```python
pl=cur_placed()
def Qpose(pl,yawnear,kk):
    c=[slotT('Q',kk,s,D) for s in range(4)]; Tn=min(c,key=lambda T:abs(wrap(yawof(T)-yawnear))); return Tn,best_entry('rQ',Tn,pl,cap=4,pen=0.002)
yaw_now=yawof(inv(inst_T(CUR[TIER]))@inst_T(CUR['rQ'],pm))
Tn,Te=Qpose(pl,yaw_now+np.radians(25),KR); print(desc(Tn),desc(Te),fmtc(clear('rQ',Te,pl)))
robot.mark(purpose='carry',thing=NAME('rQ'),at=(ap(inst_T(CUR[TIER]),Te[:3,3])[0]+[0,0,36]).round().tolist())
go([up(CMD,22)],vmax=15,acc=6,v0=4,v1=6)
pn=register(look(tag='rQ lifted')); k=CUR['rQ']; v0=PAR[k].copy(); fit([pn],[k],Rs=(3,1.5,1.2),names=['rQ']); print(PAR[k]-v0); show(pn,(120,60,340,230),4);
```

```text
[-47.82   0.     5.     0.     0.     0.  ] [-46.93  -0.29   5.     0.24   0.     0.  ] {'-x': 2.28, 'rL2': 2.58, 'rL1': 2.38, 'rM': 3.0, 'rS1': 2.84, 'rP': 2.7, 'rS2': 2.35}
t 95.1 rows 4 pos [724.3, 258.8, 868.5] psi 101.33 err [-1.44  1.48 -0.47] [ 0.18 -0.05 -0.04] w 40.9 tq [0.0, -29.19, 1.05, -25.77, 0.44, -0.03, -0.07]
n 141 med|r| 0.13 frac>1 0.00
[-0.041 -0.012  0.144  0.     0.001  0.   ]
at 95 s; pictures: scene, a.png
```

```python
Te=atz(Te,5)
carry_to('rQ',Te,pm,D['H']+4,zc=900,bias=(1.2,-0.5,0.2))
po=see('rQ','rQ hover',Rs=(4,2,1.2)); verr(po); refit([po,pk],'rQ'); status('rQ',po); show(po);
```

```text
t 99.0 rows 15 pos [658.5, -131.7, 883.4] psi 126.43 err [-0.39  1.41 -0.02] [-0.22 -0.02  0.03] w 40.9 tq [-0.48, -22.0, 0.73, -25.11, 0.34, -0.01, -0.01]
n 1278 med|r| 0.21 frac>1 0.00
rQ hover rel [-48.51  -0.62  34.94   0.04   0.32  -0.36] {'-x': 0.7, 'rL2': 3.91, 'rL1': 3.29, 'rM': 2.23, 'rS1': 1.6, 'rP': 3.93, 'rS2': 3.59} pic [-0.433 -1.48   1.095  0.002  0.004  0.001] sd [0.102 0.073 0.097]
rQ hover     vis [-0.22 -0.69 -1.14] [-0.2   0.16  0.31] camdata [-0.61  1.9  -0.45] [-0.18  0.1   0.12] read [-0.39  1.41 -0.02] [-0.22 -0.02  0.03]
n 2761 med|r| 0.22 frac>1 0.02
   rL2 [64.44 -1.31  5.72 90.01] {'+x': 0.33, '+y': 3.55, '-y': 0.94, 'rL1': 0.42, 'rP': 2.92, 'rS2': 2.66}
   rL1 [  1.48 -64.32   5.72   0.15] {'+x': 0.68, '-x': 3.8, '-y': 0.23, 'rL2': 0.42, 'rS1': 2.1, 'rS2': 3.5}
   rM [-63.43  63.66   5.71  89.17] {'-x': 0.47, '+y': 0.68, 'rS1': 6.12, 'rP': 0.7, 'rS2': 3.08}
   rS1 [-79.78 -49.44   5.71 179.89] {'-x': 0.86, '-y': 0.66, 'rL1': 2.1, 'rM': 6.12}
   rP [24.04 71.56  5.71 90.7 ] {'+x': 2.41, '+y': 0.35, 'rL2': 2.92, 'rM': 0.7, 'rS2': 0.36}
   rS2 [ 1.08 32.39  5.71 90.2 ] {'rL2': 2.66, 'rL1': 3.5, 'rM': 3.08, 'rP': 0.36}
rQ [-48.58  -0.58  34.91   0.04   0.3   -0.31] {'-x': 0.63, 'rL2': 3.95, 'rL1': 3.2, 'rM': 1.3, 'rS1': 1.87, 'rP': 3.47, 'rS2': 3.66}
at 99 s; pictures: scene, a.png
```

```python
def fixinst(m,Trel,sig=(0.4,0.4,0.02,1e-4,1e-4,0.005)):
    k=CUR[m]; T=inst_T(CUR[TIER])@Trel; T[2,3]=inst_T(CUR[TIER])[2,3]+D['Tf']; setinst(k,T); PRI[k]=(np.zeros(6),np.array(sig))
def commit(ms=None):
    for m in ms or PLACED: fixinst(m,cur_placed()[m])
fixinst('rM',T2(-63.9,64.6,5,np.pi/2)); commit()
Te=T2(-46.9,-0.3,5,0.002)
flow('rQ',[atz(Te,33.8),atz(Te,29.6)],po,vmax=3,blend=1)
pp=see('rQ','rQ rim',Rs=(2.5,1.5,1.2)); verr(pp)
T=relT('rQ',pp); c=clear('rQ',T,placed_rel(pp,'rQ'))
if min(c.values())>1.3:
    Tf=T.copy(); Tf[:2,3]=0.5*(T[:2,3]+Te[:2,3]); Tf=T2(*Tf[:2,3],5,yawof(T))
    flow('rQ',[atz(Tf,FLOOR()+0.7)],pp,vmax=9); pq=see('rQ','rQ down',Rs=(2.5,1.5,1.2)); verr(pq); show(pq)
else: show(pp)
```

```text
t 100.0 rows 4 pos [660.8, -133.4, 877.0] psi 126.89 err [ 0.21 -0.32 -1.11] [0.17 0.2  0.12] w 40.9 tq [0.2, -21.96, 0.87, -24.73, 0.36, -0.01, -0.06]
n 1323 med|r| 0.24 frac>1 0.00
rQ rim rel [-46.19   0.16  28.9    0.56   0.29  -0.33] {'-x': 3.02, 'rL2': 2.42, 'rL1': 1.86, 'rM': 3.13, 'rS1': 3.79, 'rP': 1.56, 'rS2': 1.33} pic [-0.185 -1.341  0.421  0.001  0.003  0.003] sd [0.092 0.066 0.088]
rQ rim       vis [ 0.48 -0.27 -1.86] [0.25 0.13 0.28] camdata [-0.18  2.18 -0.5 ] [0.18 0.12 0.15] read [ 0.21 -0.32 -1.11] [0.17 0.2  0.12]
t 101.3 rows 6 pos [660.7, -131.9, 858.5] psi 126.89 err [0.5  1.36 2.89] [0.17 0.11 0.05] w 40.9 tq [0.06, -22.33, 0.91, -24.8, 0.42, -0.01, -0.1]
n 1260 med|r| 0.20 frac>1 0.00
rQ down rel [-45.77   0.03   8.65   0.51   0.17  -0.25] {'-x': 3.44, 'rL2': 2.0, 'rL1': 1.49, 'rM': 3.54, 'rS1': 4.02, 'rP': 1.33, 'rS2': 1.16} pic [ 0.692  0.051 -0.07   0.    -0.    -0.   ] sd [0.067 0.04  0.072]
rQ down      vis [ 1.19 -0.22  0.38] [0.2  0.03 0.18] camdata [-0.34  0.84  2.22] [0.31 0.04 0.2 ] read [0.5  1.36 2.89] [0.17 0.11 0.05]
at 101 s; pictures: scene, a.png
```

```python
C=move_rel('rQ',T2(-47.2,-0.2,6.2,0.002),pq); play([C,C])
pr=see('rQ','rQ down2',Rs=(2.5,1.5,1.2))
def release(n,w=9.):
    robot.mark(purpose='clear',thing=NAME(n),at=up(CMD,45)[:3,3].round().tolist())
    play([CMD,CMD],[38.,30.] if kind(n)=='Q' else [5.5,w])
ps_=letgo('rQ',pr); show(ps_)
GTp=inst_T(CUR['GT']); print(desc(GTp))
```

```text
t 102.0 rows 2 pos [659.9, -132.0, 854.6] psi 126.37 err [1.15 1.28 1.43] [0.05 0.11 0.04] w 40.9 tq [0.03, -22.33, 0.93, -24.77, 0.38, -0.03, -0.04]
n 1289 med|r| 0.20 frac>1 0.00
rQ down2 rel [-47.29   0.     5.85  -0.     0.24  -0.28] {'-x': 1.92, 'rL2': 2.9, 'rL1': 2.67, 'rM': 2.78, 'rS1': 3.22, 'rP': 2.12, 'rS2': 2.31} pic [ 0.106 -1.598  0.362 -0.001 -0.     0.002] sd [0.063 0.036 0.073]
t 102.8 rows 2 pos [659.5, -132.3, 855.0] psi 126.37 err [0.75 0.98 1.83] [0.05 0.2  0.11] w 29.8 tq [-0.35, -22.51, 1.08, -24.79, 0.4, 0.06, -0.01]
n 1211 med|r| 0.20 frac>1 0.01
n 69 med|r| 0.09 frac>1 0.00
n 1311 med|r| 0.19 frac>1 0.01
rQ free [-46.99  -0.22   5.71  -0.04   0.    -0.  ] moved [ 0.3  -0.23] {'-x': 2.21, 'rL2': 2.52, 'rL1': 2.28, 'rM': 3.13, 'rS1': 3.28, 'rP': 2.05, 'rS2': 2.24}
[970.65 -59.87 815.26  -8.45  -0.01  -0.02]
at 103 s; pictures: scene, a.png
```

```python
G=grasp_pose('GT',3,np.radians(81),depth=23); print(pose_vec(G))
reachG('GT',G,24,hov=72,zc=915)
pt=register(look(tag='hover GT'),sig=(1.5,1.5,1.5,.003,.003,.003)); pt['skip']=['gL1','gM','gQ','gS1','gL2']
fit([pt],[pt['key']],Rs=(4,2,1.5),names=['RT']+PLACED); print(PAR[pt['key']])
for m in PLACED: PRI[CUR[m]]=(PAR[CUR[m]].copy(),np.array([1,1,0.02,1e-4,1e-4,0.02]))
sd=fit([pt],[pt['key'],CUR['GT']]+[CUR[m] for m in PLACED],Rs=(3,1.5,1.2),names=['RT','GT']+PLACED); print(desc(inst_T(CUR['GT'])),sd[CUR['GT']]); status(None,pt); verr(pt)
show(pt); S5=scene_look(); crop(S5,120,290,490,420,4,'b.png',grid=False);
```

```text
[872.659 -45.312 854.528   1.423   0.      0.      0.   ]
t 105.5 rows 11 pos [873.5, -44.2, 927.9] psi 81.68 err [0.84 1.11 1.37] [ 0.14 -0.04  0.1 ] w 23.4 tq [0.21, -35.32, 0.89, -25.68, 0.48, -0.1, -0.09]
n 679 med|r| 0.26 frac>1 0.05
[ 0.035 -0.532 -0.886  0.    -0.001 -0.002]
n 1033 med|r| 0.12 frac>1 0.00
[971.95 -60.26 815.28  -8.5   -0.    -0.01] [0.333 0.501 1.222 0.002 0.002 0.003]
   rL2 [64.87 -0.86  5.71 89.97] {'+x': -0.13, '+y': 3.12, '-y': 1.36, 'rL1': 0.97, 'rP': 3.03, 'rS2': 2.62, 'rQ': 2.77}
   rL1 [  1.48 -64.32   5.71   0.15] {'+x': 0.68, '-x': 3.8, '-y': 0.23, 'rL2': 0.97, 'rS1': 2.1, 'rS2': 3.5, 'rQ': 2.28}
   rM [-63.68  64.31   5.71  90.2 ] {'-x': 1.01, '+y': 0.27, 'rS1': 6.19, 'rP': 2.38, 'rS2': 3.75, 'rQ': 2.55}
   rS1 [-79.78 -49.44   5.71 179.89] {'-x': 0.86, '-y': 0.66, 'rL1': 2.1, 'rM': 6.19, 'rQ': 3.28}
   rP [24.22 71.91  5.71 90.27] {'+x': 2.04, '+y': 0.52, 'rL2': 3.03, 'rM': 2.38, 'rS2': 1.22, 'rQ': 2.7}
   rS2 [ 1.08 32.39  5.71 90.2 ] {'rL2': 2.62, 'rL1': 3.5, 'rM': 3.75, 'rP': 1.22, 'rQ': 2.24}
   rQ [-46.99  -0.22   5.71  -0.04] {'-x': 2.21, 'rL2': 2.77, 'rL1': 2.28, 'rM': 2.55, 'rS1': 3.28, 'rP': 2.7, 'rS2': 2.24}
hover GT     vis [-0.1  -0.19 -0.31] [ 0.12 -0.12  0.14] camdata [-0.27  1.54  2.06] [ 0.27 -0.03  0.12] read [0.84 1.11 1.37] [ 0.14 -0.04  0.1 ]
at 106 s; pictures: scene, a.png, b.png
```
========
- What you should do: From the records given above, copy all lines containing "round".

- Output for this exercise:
robot.mark(purpose='carry',thing=NAME('rQ'),at=(ap(inst_T(CUR[TIER]),Te[:3,3])[0]+[0,0,36]).round().tolist())
    robot.mark(purpose='clear',thing=NAME(n),at=up(CMD,45)[:3,3].round().tolist())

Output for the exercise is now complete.